I am 50 yr F, 128 lbs. 5'3". About 7-8 wks ago (Sept 25) I experienced a sudden onset headache and simultaneous vomiting. After sev days of headache/vomit went to GP, he said I had a virus and I was hospitalized for dehydration. 10 days later, woke 5 AM with head/nausea. Vomiting..went my GP. I got shot for vomit/head 7 days later, woke with headache/vomiting. Went to GP got a shot.(stadol and phenergan) It helped slightly. Headache remained stable but the nausea worsened. Went to ER, got shot for the headache/vomiting. Had a CT scan which was "normal". 10 days, woke with a headache/nausea. Vommiting by 10 AM. Every 10-15 min. I went to GP was put into hosp for IV rehydration and testing. I had "scope" to look at my esophogus and stomach.It was normal. 10 days later, woke w/headache & nausea. Went to GP for pain/nausea shot. Each visit to GP, he checked ears and did blood work both/ normal. These headaches are NOT like migraines. They are about half as painful as migraine. The head/nausea arrive simultaneously. I have head/nausea to a lesser degree MANY times. Headache/nausea arrive simultaneously. My left ear feels "full", makes it hard to hear. Without headache, my head feels funny, like floating at the top of my head. My balance is a bit off. GP has referred me to a neurologist in Little Rock, AR. 1. WHAT should I expect from this initial appointment? 2. WHAT are the possible problems I might face besides tumor or perhaps an inner ear problem? 3. WHAT do I need to be prepared to take with me to the neurologist in addition to the symptoms I listed above?
1.Although I can't tell you exactly what will happen as I don't know who you're seeing and have no way of predicting what will happen, I can tell you what happens during a new visit here and most places. Usually we start out by taking your full clinical history, meaning the exact nature of your symptoms and ask pointed questions to determine the degree of severity as well as to gather other pertinent information. Then a formal neurological examination to see if there's any objective signs of neurological deficit. After the exam, we give the patient our impression of what's going on and outline a plan of management, including orders for further diagnostic testing. It is very possible that you may need an MRI of the brain. Depending on the urgency of the situation, we may admit the patient to the hospital or perform emergent testing if something requires immediate medical attention such as an impending stroke or spinal cord compression.

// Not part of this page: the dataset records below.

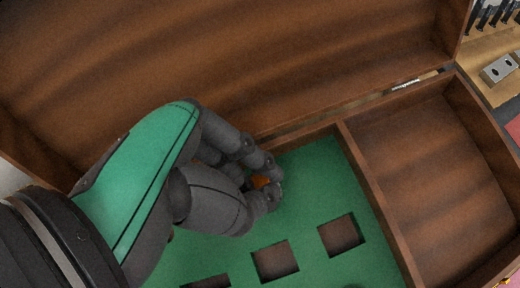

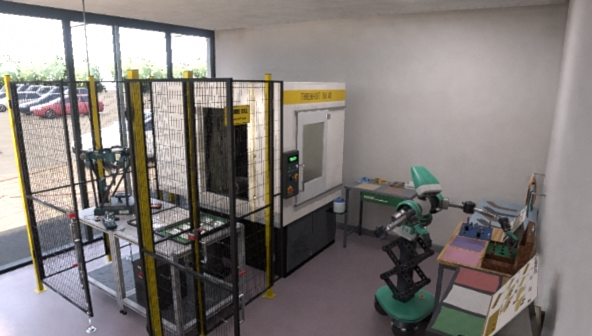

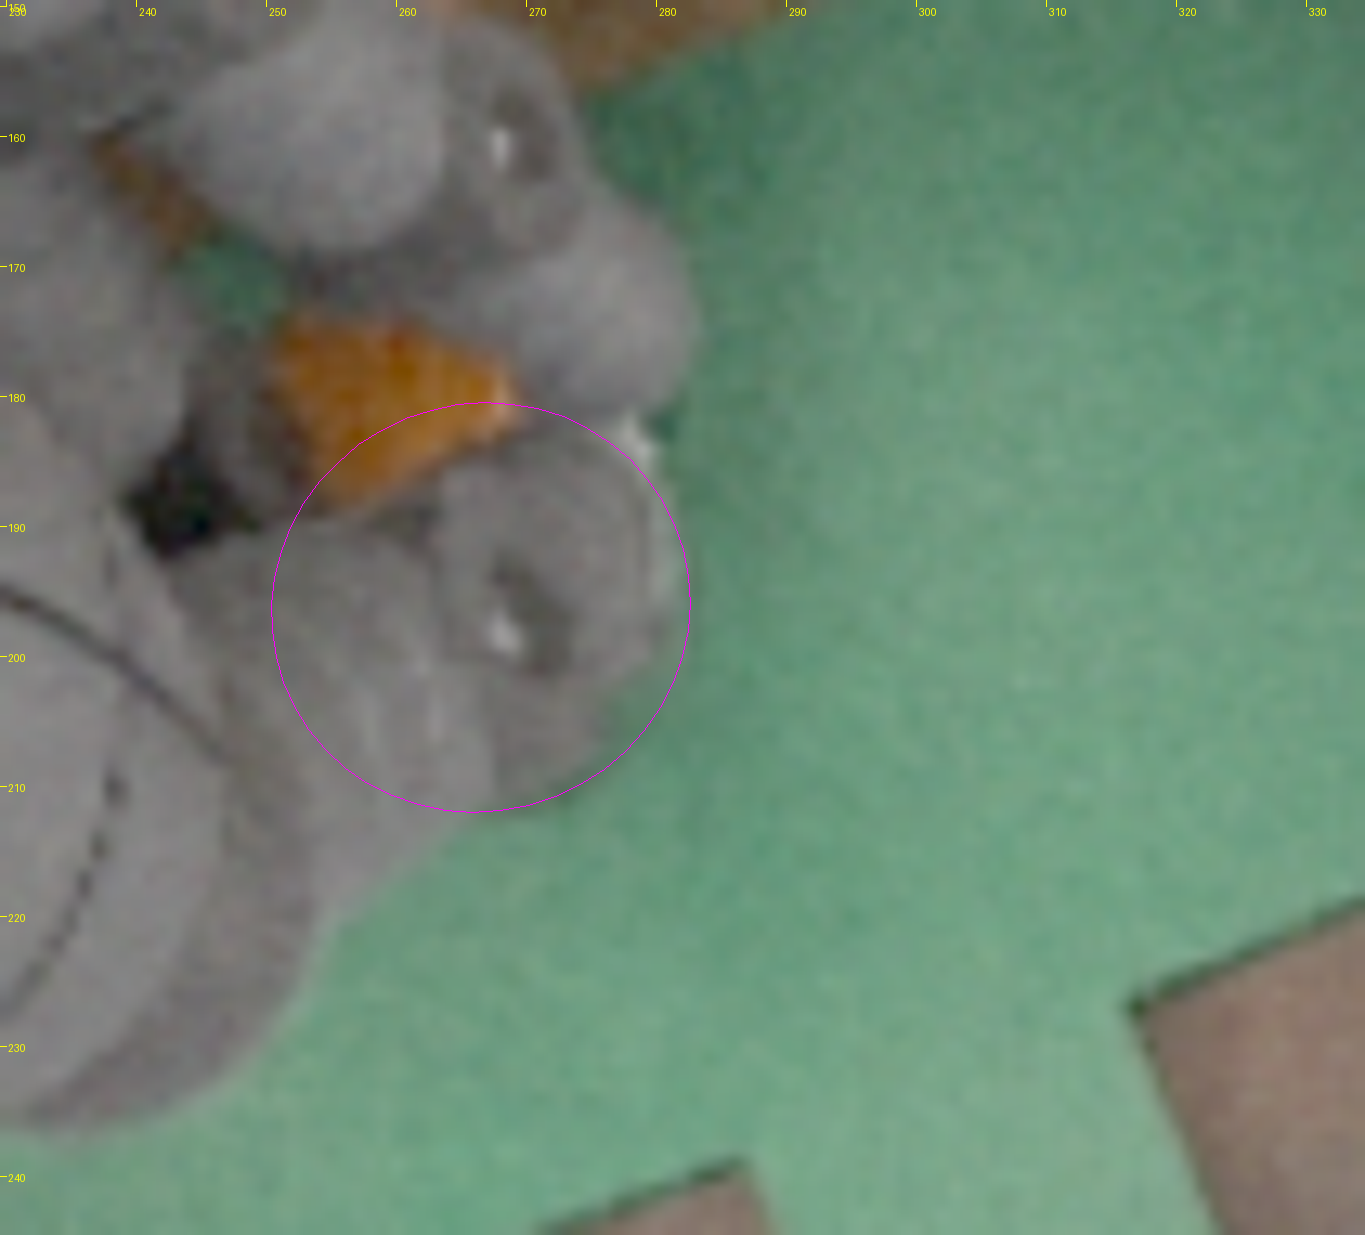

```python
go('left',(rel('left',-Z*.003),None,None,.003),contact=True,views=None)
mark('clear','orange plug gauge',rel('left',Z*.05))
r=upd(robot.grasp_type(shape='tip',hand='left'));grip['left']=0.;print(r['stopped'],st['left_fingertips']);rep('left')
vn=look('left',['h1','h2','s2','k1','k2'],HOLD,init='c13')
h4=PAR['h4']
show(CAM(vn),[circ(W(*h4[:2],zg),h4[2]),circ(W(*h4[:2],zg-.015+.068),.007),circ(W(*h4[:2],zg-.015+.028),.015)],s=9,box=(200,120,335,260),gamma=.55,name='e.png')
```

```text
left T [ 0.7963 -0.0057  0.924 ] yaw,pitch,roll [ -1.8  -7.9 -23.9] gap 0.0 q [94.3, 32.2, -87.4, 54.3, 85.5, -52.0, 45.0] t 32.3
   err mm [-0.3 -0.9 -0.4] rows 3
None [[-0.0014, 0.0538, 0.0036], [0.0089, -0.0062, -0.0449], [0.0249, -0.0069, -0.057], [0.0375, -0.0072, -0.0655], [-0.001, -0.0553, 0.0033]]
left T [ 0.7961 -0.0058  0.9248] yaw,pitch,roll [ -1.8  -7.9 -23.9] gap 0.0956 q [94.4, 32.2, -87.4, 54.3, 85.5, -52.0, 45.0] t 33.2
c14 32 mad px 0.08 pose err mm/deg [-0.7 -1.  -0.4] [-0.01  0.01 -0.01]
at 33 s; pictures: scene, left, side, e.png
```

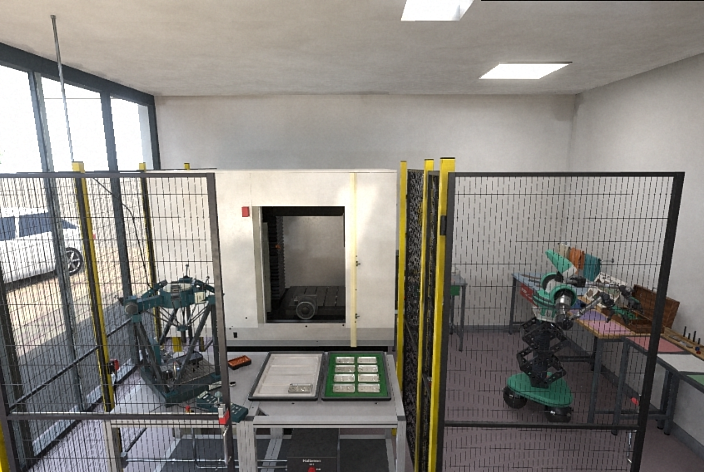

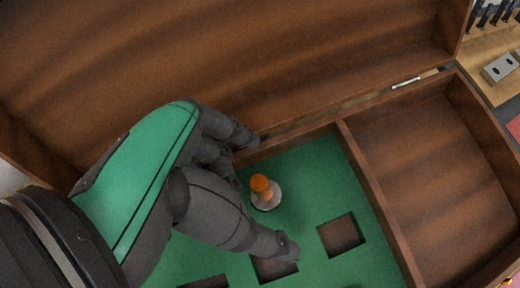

2.Hard to say without the formal exam and full clinical history. Tumor is a consideration as you say, stroke, infection such as meningitis or abscess are all possibilities. Or even atypical migraine.
3.Bring lab reports from outside hospital as well as copy of CT scan of your brain, not just the report. Good luck.

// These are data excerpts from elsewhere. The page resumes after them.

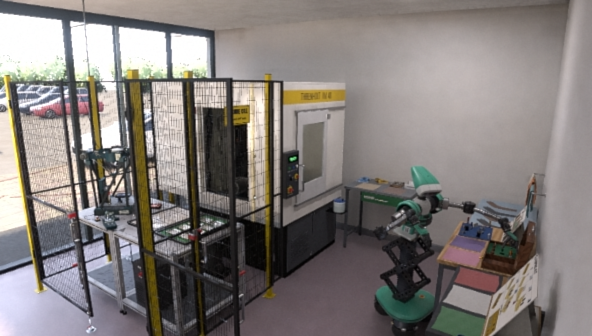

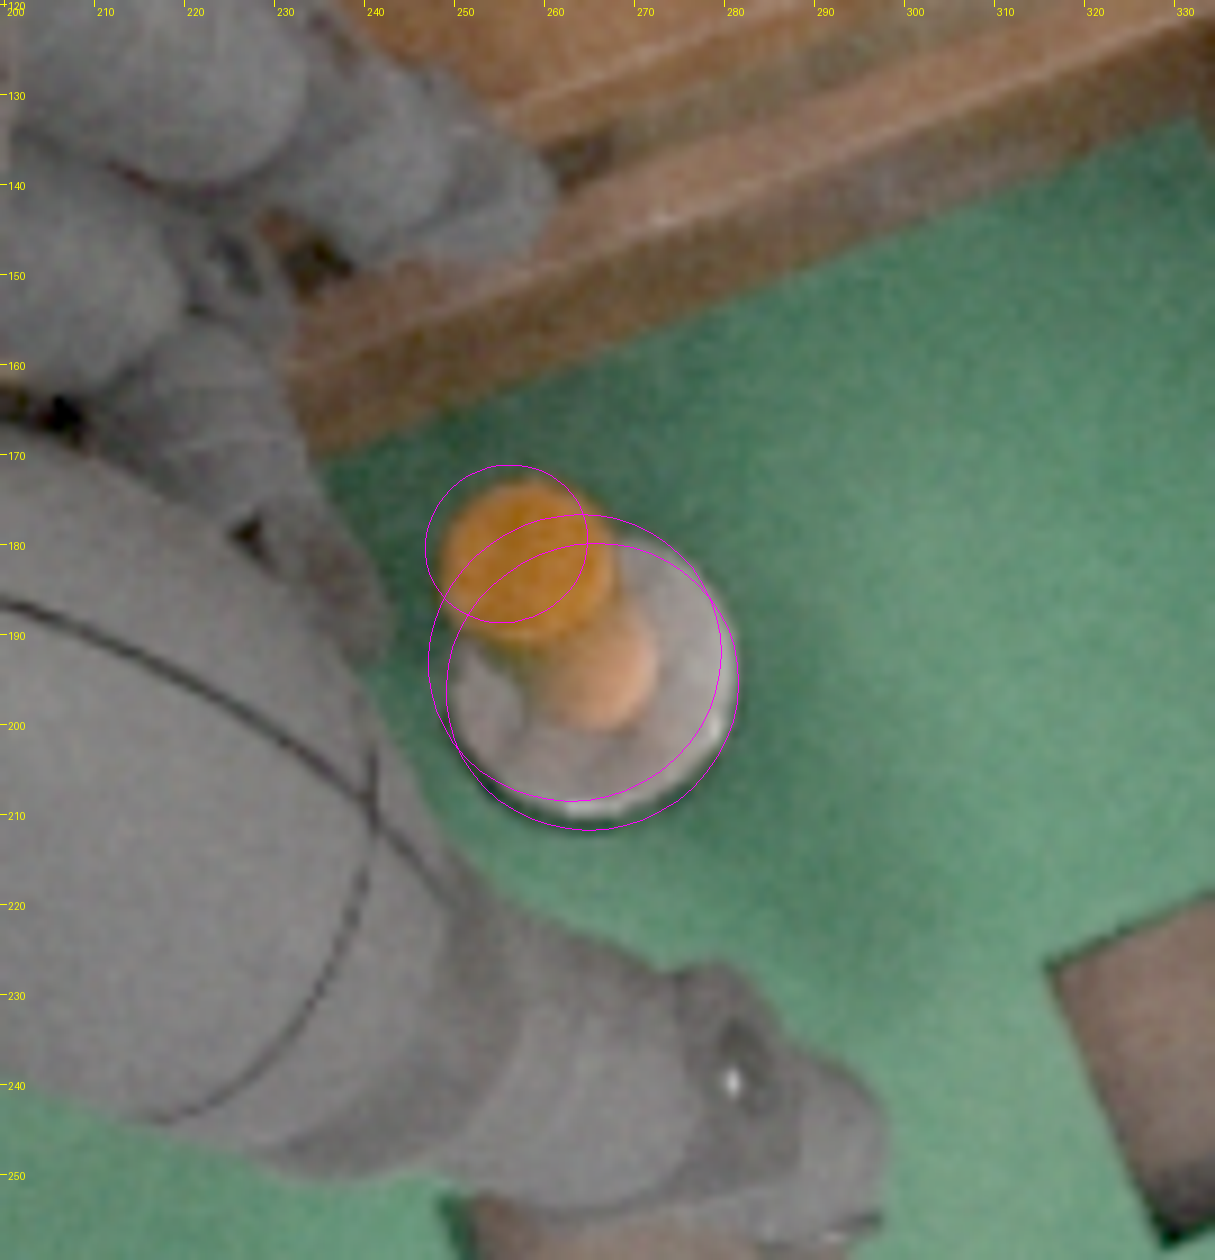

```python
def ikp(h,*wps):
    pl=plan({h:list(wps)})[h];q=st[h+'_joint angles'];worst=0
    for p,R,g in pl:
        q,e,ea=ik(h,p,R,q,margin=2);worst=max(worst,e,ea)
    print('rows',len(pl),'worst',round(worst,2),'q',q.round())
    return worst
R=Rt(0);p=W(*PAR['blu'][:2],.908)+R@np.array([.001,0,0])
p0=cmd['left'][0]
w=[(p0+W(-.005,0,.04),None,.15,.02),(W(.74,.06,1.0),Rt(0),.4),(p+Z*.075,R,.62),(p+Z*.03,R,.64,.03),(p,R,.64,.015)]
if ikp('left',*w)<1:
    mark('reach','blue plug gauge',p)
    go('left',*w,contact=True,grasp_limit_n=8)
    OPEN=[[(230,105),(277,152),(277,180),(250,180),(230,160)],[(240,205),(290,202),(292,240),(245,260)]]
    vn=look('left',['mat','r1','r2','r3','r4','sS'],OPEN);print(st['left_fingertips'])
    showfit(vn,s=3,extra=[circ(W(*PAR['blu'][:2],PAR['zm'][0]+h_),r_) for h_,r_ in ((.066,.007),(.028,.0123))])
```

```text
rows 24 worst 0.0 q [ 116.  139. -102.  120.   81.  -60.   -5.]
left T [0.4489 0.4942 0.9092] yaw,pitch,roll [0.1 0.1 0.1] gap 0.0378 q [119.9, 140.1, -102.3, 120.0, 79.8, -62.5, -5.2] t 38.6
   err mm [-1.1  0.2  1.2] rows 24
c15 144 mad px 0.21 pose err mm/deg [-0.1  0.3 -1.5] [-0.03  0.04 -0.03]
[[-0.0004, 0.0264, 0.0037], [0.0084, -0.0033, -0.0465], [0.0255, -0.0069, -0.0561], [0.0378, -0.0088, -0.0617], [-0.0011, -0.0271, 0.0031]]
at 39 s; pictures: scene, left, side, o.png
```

Question - My neurologist has scheduled an MRI among several other tests. He said I have polyneuropothy. I noticed during his exam how little senstation I had in my feet and my hands. Does this neuropothy have any connection to the headaches/nausea I have been experiencing? (I forgot to ask the doctor) When he tested my balance (walk heel to toe) I could not go 2 steps without falling.
I know that you had a CT of your brain, but was this evaluated for a Chiari malformation? A Chiari malformation is an anomaly at the base of the skull in the area where your brainstem sits, and where the spinal cord leaves the skull. Chiaris can sometimes cause intermittent hydrocephalus (basically, "water on the brain," meaning increased cerebrofluid pressure within the brain). The symptoms of increased cerebrospinal fluid pressure are similar to what you describe - nausea and headache arriving together, often depending on the position of your body.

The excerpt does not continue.